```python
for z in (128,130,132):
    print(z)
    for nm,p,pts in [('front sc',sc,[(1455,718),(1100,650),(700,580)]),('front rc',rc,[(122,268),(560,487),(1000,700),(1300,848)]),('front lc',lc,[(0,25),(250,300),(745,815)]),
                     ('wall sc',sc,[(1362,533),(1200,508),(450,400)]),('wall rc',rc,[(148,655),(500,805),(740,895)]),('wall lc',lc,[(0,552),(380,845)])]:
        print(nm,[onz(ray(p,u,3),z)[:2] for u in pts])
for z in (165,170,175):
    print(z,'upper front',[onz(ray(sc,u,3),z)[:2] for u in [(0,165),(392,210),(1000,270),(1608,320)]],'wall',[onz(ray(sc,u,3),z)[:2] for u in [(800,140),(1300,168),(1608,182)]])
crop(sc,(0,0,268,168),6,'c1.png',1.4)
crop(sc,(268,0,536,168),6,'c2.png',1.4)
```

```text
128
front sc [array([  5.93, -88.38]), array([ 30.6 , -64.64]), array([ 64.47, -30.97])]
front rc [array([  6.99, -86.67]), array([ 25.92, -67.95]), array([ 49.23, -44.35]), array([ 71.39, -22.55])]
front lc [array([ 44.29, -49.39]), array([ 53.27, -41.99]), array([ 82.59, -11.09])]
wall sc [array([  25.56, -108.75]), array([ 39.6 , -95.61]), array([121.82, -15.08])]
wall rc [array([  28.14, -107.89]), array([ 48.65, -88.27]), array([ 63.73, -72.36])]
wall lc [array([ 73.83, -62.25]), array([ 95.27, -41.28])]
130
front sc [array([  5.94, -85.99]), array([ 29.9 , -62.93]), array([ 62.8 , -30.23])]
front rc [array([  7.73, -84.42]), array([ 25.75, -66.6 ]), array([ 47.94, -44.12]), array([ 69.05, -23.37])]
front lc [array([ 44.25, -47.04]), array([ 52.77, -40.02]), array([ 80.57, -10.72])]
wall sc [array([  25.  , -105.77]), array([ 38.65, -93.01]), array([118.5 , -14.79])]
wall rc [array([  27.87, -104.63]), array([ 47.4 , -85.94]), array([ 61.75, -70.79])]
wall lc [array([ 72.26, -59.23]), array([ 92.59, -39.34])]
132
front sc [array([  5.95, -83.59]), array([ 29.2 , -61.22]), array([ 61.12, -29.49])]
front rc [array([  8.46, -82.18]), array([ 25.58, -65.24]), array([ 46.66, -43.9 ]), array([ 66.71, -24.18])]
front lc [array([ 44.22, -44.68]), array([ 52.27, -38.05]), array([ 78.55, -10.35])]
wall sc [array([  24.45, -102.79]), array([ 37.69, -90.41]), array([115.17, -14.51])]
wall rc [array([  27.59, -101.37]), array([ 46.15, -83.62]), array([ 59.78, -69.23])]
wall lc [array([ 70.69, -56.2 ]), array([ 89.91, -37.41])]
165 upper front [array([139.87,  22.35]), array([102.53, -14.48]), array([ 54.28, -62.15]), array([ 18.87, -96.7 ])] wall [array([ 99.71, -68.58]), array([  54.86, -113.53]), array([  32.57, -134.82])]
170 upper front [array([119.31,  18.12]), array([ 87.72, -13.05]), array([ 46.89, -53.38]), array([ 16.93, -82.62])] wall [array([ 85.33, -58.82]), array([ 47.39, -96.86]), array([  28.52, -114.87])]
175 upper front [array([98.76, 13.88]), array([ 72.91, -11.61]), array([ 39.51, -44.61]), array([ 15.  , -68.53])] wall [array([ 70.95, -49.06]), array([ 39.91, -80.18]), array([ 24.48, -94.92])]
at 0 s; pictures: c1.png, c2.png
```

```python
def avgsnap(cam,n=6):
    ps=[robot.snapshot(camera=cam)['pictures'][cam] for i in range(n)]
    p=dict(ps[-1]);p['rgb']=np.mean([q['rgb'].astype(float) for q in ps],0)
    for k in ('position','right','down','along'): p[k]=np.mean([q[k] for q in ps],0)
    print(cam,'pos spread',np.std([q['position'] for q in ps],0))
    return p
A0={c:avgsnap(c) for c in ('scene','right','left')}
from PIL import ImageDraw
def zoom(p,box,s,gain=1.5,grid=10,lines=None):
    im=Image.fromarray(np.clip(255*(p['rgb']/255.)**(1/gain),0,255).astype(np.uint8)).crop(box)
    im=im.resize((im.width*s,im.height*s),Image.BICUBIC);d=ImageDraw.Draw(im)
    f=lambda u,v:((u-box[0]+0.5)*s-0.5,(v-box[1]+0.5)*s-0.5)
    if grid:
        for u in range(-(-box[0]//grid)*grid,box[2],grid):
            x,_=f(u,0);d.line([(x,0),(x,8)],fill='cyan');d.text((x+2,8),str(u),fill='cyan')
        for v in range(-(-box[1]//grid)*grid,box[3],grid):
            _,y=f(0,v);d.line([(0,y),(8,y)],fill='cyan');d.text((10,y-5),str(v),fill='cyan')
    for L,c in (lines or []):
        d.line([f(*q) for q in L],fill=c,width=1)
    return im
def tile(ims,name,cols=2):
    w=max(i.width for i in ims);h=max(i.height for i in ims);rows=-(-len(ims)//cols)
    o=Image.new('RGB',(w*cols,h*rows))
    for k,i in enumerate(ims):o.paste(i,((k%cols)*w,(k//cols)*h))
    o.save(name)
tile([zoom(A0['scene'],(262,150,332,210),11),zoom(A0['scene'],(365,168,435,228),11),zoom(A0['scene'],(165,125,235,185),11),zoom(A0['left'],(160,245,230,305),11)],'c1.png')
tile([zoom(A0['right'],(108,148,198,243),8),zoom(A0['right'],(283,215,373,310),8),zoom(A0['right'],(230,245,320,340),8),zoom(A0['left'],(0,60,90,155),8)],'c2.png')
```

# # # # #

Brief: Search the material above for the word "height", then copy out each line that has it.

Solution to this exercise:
    im=im.resize((im.width*s,im.height*s),Image.BICUBIC);d=ImageDraw.Draw(im)
    w=max(i.width for i in ims);h=max(i.height for i in ims);rows=-(-len(ims)//cols)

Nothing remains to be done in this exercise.